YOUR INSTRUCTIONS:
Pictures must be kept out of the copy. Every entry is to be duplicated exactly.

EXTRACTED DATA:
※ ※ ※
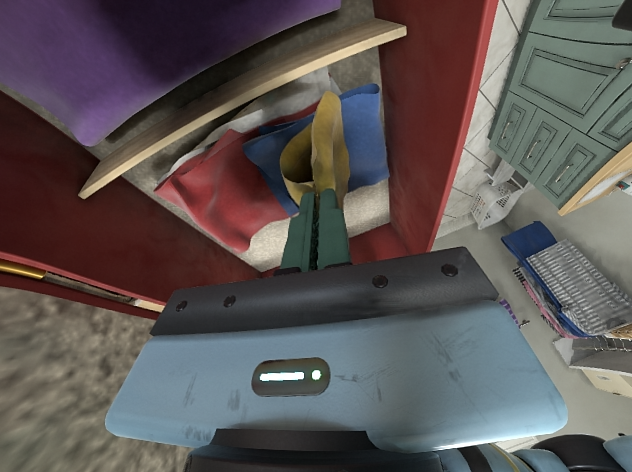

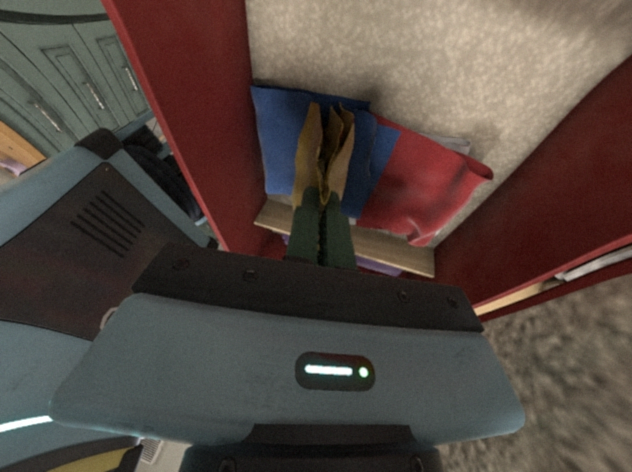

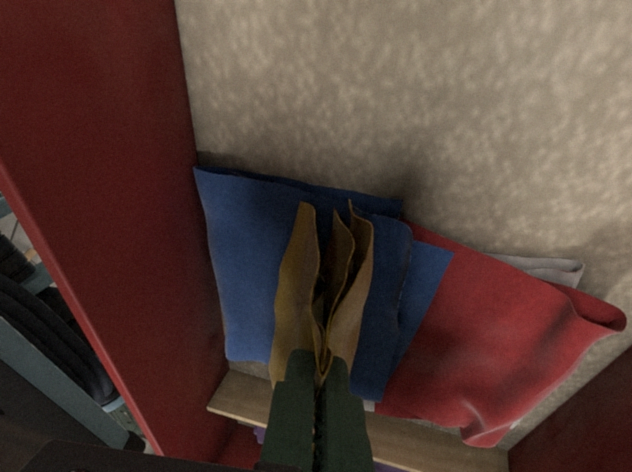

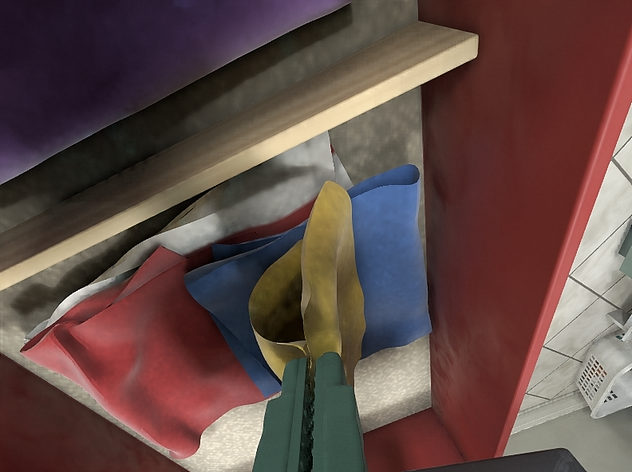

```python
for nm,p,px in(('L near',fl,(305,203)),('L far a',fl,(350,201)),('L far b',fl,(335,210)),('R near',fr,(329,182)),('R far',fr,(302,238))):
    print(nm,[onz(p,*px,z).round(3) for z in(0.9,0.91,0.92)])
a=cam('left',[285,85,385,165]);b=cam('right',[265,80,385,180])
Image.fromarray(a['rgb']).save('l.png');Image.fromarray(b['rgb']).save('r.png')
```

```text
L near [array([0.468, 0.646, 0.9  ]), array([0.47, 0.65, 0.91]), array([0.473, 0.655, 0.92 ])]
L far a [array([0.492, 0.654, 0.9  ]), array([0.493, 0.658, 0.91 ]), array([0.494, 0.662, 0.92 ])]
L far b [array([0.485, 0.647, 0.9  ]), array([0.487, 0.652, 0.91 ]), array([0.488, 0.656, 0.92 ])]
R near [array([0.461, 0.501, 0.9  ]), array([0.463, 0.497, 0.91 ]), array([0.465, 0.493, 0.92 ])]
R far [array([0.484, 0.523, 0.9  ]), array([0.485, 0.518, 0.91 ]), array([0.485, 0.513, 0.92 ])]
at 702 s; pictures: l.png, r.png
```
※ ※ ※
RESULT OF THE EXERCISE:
```python
for nm,p,px in(('L near',fl,(305,203)),('L far a',fl,(350,201)),('L far b',fl,(335,210)),('R near',fr,(329,182)),('R far',fr,(302,238))):
    print(nm,[onz(p,*px,z).round(3) for z in(0.9,0.91,0.92)])
a=cam('left',[285,85,385,165]);b=cam('right',[265,80,385,180])
Image.fromarray(a['rgb']).save('l.png');Image.fromarray(b['rgb']).save('r.png')
```

```text
L near [array([0.468, 0.646, 0.9  ]), array([0.47, 0.65, 0.91]), array([0.473, 0.655, 0.92 ])]
L far a [array([0.492, 0.654, 0.9  ]), array([0.493, 0.658, 0.91 ]), array([0.494, 0.662, 0.92 ])]
L far b [array([0.485, 0.647, 0.9  ]), array([0.487, 0.652, 0.91 ]), array([0.488, 0.656, 0.92 ])]
R near [array([0.461, 0.501, 0.9  ]), array([0.463, 0.497, 0.91 ]), array([0.465, 0.493, 0.92 ])]
R far [array([0.484, 0.523, 0.9  ]), array([0.485, 0.518, 0.91 ]), array([0.485, 0.513, 0.92 ])]
at 702 s; pictures: l.png, r.png
```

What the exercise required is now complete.